Пока парень рылся в бумагах, председатель подсел к столу и стал писать.
…Моторный пришел в сознание в госпитале, в большой палате, где на выстроенных рядами кроватях лежали раненые красноармейцы. Он не мог внятно произнести ни одного слова. Его речь дробилась на множество глухих, отдельных, не связанных между собой звуков. Тело вздрагивало и тряслось, несмотря на всю силу воли, которую он употреблял, чтобы приостановить эту пляску. Победа (он знал, что Врангель разбит и ни одной белой армии не осталось на советской земле) омрачалась мучительным состоянием, которое переживало его тело. Торжество над врагом было в то же время единственной его радостью, которую он остро чувствовал. Другие известия не доходили до него. Ему прописали абсолютный покой…
— Ты меня извини, пожалуйста, Ваня, — отрывается от бумаги Мотовиленко. — Понимаешь, сейчас едет человек в город. Нужно там отстоять смету. Еще немного, и я совсем освобожусь. Совершенно освобожусь…
…Сколько раз Моторный хотел освободиться, собраться в село к матери и сколько раз откладывал, успокаивая себя тем, что вот наконец выберет время, разгрузится немного и нагрянет. Но чем больше он работал, тем больше прибывало работы, самой неотложной, самой необходимой. Она обступала со всех сторон — везде были нужны руки, глаза, мозг. Он вернулся в шахту после того, как здоровье восстановилось, и шахта послала его учиться. Эта командировка на рабфак была такая спешная, что он не успел даже съездить на село, как хотел. Учеба взяла все время, все мысли, все желания. Он написал матери два письма. Ответа не получил. «Конец! — подумал он. — Ее нет в живых». К учебе прибавилась работа в учкоме, нагрузки, кружки. Потом открылись для него двери партии, и новый непочатый край работы развернулся перед ним, как город с замечательными заводами и зданиями, о которых он мечтал в детстве. Но замечательные заводы надо еще построить, нужны чернорабочие новой стройки, а не мечтатели. Его прикрепили к механическому заводу. Здесь старенький мартен нуждался в ремонте. Огромный кран бездействовал, ему нечего было подвозить к огнедышащей печи. Молчаливые станки требовали опытных рук. Их надо разыскать по огромной стране, пришедшей в движение, вернуть на завод… Работа. Работа. Работа. Она поджидает человека во всех углах, селах и городах.
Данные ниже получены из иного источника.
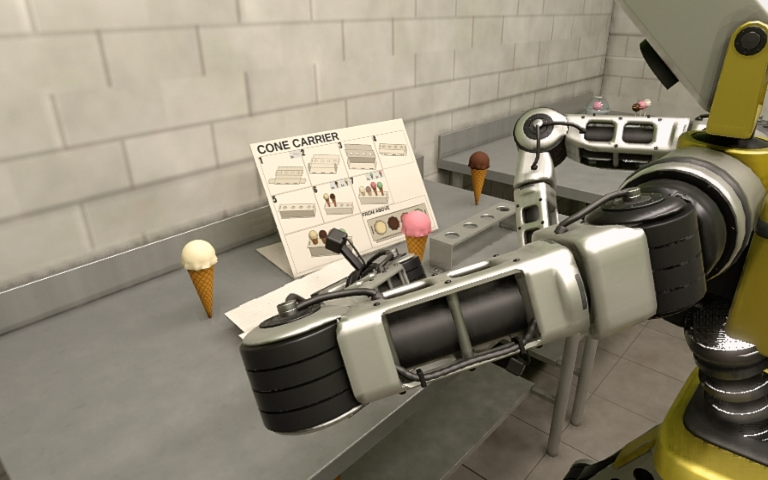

«Здесь то же самое, — думает Моторный, глядя на склонившееся над столом озабоченное лицо Мотовиленко, который, казалось, совсем забыл о его присутствии, занятый своими делами. — Спешка. Горячка. Похоже на то, что мы, дорвавшись до работы, хотим показать, как надо работать по-настоящему, на что мы способны, когда дело идет о нашем будущем».
Председатель сельсовета время от времени отрывал глаза от бумаги, уставлял их, как бы раздумывая, на Моторного и, казалось, не видел его.
XIII
— …Вот, пожалуй, все, что я мог тебе рассказать о матери… Ушла, старая, в город…
Мотовиленко откинул назад сбившиеся на лоб волосы, разгладил усы и глядел на гостя с тем выражением напряженного раздумья, когда кажется, что тема еще не исчерпана.
Они сидели за столом в хате Мотовиленко. Стаканы с остывшим чаем стояли перед ними, на тарелке лежала баранина, нарезанная большими кусками.